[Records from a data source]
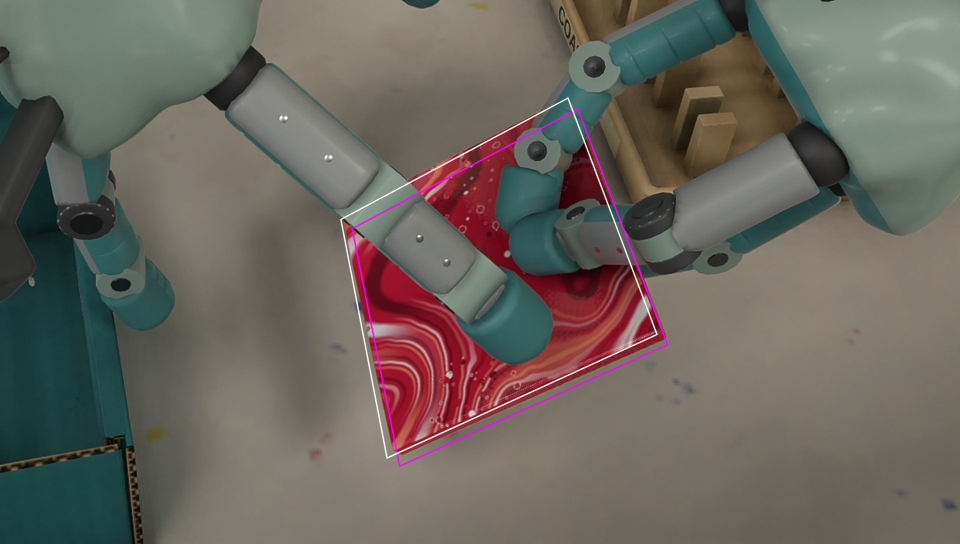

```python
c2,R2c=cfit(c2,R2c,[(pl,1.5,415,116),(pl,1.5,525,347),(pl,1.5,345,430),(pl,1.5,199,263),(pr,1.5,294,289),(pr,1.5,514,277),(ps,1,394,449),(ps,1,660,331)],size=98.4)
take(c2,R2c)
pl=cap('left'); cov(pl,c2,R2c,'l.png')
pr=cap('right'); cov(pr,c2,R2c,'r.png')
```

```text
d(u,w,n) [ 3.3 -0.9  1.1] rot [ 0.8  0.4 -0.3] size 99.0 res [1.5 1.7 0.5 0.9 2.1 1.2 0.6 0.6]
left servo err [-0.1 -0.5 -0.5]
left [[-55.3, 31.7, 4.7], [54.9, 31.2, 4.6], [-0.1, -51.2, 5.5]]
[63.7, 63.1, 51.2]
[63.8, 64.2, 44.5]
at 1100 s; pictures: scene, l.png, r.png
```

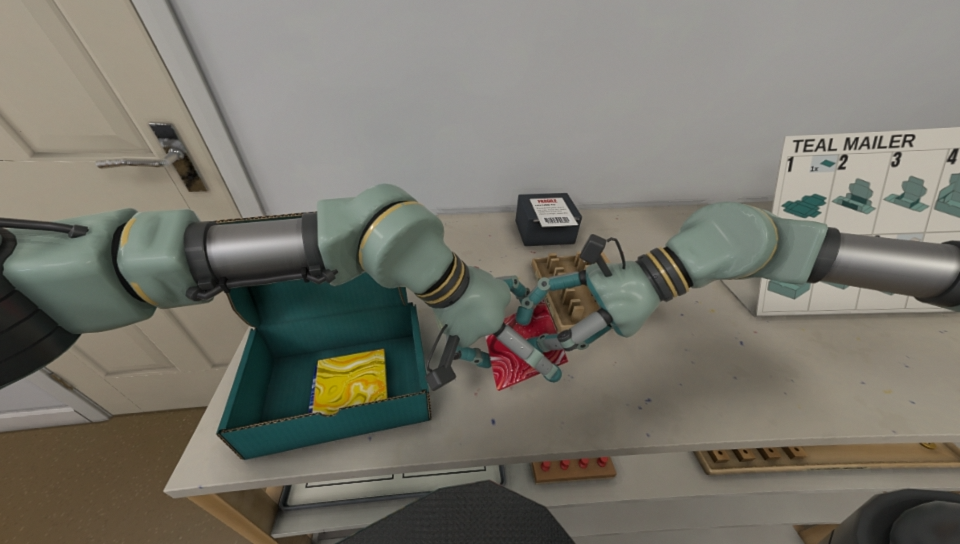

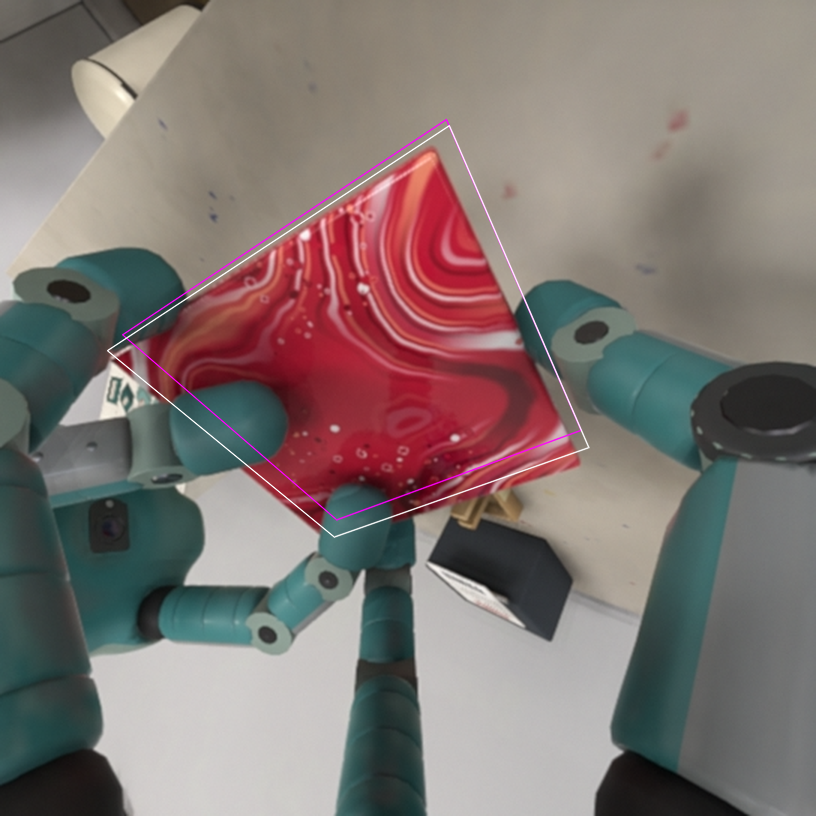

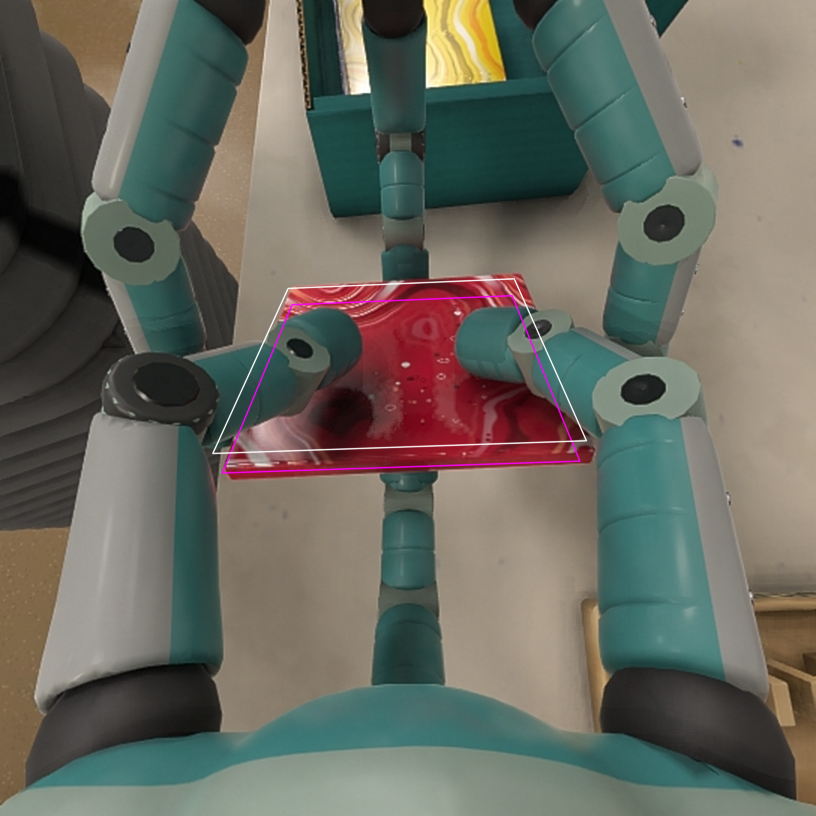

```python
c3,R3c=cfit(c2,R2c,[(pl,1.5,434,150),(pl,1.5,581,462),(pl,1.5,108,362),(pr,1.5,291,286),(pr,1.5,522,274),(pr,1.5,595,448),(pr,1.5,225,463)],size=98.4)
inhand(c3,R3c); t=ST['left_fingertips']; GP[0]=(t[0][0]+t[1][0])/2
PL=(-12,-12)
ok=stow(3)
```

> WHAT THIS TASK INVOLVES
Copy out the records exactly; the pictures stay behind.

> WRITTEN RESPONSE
```python
c2,R2c=cfit(c2,R2c,[(pl,1.5,415,116),(pl,1.5,525,347),(pl,1.5,345,430),(pl,1.5,199,263),(pr,1.5,294,289),(pr,1.5,514,277),(ps,1,394,449),(ps,1,660,331)],size=98.4)
take(c2,R2c)
pl=cap('left'); cov(pl,c2,R2c,'l.png')
pr=cap('right'); cov(pr,c2,R2c,'r.png')
```

```text
d(u,w,n) [ 3.3 -0.9  1.1] rot [ 0.8  0.4 -0.3] size 99.0 res [1.5 1.7 0.5 0.9 2.1 1.2 0.6 0.6]
left servo err [-0.1 -0.5 -0.5]
left [[-55.3, 31.7, 4.7], [54.9, 31.2, 4.6], [-0.1, -51.2, 5.5]]
[63.7, 63.1, 51.2]
[63.8, 64.2, 44.5]
at 1100 s; pictures: scene, l.png, r.png
```




```python
c3,R3c=cfit(c2,R2c,[(pl,1.5,434,150),(pl,1.5,581,462),(pl,1.5,108,362),(pr,1.5,291,286),(pr,1.5,522,274),(pr,1.5,595,448),(pr,1.5,225,463)],size=98.4)
inhand(c3,R3c); t=ST['left_fingertips']; GP[0]=(t[0][0]+t[1][0])/2
PL=(-12,-12)
ok=stow(3)
```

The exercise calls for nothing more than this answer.